So aside from the double square brackets notation solution mentioned above, which works, and explained here davetang.org/muse/2013/08/16/double-square-brackets-in-r –
I want to document that there is also a solution using "reactive", such as the following, where the "reactive" function dynamically looks up the value described by the column name text field, and then (don't forget!) the "variables" so defined (Xvalues, Yvalues) are treated as if they are functions (which they end up being) so the syntax requires putting "()" after them when using them.. The following works:
library(shiny)
df <- data.frame(xx=c(1,2,3,4,5),
yy=c(2,4,6,4,2))
# the result in PLOTS in RStudio is a 5 point rising line graph as expected.
ui <- fluidPage(
headerPanel('my first shiny app'),
sidebarPanel(
selectInput('xcol', 'X Variable', names(df)),
selectInput('ycol', 'Y Variable', names(df))
),
mainPanel(
plotOutput('plot1')
)
)
server <- function(input, output) {
Xvalues <- reactive({ df[,input$xcol] })
Yvalues <- reactive({ df[,input$ycol] })
output$plot1 <- renderPlot({
plot(Xvalues(), Yvalues(), xlim=c(0,6), ylim=c(0,10))
})
}
shinyApp(ui = ui, server = server)
One example I found is explained for newbies here
https://campus.datacamp.com/courses/case-studies-building-web-applications-with-shiny-in-r/shiny-review?ex=12
which states:
Reactive contexts
Reactive values are special constructs in Shiny; they are not seen
anywhere else in R programming.

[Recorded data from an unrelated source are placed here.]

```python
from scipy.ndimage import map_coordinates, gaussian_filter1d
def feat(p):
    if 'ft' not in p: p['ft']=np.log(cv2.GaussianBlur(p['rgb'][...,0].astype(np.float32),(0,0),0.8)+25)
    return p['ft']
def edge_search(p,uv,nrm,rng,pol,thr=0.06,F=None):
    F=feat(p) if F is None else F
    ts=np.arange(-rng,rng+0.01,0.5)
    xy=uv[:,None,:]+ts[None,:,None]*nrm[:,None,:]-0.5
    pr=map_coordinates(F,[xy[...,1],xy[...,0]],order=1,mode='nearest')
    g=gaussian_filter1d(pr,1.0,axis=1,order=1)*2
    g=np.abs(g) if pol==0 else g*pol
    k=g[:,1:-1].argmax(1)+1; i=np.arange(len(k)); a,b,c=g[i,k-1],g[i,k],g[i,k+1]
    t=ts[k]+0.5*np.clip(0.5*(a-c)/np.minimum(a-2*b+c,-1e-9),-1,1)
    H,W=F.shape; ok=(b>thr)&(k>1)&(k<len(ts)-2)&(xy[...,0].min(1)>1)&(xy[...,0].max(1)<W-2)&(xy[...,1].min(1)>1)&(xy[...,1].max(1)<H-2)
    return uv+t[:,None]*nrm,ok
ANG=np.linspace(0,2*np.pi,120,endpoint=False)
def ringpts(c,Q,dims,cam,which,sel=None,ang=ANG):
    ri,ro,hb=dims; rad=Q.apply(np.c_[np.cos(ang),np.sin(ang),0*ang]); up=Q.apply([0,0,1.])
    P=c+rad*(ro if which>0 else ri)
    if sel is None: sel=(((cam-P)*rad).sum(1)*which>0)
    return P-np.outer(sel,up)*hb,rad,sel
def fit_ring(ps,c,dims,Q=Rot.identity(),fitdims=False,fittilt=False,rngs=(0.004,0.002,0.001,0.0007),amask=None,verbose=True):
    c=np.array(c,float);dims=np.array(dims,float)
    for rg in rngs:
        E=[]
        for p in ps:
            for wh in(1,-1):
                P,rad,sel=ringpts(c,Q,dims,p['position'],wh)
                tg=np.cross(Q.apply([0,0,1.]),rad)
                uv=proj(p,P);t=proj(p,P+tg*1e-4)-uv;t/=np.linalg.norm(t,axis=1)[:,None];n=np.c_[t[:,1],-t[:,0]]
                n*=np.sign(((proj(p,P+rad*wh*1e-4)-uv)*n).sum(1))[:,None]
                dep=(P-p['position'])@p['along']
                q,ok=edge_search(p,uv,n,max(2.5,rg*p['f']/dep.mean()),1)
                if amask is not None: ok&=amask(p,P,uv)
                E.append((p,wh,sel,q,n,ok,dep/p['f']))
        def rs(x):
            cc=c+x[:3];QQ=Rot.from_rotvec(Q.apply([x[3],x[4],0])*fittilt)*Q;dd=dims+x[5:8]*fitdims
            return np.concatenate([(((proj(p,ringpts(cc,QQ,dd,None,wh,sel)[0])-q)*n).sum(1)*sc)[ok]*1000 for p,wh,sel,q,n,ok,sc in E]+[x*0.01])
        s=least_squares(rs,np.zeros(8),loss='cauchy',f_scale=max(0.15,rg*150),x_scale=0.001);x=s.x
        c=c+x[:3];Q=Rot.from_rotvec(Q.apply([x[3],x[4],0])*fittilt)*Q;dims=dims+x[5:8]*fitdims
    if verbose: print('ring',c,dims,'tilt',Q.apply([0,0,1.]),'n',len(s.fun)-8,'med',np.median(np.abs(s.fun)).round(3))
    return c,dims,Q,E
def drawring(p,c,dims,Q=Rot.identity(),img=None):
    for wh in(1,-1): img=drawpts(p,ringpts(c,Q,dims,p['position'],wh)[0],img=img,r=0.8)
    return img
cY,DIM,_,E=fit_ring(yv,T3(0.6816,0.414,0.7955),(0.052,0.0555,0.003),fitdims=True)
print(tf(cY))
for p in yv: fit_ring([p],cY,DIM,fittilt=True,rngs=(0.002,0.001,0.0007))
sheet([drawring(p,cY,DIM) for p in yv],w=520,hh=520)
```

As such, they cannot be used in just
any R code, reactive values can only be accessed within a reactive
context.
This is the reason why any variable that depends on a reactive value
must be created using the reactive() function, otherwise you will get
an error. The shiny server itself is not a reactive context, but the
reactive() function, the observe() function, and all render*()
functions are.
An example provided in the "Shiny from RStudio" tutorial at
https://shiny.rstudio.com/tutorial/
In the downloadable content's first case, in the file "app.R" they used "reactive" this way but I didn't understand what it was doing, which is slightly obscured by using reactive to process TWO data column vectors at once! This runs.
# 01-kmeans-app
palette(c("#E41A1C", "#377EB8", "#4DAF4A", "#984EA3",
"#FF7F00", "#FFFF33", "#A65628", "#F781BF", "#999999"))
library(shiny)
ui <- fluidPage(
headerPanel('Iris k-means clustering'),
sidebarPanel(
selectInput('xcol', 'X Variable', names(iris)),
selectInput('ycol', 'Y Variable', names(iris),
selected = names(iris)[[2]]),
numericInput('clusters', 'Cluster count', 3,
min = 1, max = 9)
),
mainPanel(
plotOutput('plot1')
)
)
server <- function(input, output) {
selectedData <- reactive({
iris[, c(input$xcol, input$ycol)]
})
clusters <- reactive({
kmeans(selectedData(), input$clusters)
})
output$plot1 <- renderPlot({
par(mar = c(5.1, 4.1, 0, 1))
plot(selectedData(),
col = clusters()$cluster,
pch = 20, cex = 3)
points(clusters()$centers, pch = 4, cex = 4, lwd = 4)
})
}
shinyApp(ui = ui, server = server)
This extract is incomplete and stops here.